No arrests for mob killings, inquiry toldComment on this story
Cape Town - Andile Mtsholo was beaten, stabbed and necklaced, allegedly by Khayelitsha residents, in a vigilante attack in 2012.
Two years later, Mtsholo’s family still don’t know who his attackers were and say the police have not been much help.
In testimony before the Khayelitsha Commission of Inquiry, which is investigating police inefficiencies, Mtsholo’s aunt Nomakhuma Bontshi said police had spoken to the family only once and had not informed them of any developments in the case.
“As far as I know Andile’s murder has never been solved by the police. I do not know what evidence the police collected, but judging from the various accounts we heard from locals, there would have been people who witnessed the killing,” Bontshi said.
“As his family we would like to know who killed him and why. We feel strongly that despite his misbehaviour he did not deserve this – and especially not the way he was killed.”
An emotional Bontshi, who lives in Gugulethu, gave an account of what happened on May 2012.
She said that on May 19 she been summoned to a meeting by residents of Khayelitsha’s B Section, where Mtsholo lived.
At the meeting, residents told her they were “fed up” with her nephew, who robbed people and smoked drugs in his late parents’ home.
“The voices of those who spoke were noisy and threatening, with one person suggesting that they search for him around the area and that they wanted to teach him a lesson,” Bontshi said.
She said it had been decided the family would remove Mtsholo from the community and take him to the Eastern Cape.
But the next morning, Bontshi received news that her nephew had been killed.
His charred remains had been found in a field not far from Mtsholo’s home. He had been stabbed and burnt to death by necklacing.

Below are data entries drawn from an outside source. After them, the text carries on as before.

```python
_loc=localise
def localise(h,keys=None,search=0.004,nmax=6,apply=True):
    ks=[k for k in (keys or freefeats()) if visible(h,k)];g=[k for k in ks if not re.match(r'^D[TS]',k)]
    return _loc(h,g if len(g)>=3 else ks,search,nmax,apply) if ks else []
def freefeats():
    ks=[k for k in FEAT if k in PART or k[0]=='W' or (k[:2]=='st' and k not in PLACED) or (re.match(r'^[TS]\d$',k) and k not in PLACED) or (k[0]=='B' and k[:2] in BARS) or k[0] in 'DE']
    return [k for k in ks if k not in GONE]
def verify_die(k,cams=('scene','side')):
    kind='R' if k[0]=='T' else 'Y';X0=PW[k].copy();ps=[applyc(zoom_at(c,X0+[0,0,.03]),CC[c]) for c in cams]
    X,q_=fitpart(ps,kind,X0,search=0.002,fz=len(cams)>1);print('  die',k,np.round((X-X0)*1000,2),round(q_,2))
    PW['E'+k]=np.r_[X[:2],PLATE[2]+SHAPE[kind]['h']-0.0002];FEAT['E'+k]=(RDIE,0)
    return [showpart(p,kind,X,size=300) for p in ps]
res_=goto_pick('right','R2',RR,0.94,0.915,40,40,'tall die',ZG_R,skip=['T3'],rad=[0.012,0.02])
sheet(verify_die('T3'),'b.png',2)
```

A case was opened at the Lingelethu West police station.
Bontshi told the commission that shortly after the murder, police interviewed the family about possible suspects.
That was the last time the family had heard anything about the matter.
Another resident, Mzoxolo Thame, spoke of the ill treatment he received when he enquired about his cousin’s murder.
Xolisile Thame was killed after he was allegedly caught with his body “halfway through a window of a house, breaking in”, in January last year.
Thame said the investigating officer in the case had been harsh and uncaring.
“He told me: ‘The laaitie (little boy) was caught with his body halfway through the window of a house, and he was moered’,” Thame said.
He said when he asked the investigating officer about the suspects, who had been caught, as the family wanted to get legal advice, the detective told him he would be wasting his money and suggested Xolisile was guilty.
He took up the matter with the officer’s superior, who told him the detective was the right person to investigate the case.
Thame said that was the last time he heard anything about the case.
“I personally feel they don’t understand their fundamental responsibility, which is to service the community,” Thame said.
“They feel they are doing the community a favour.”
The commission is to continue on Monday with more testimonies.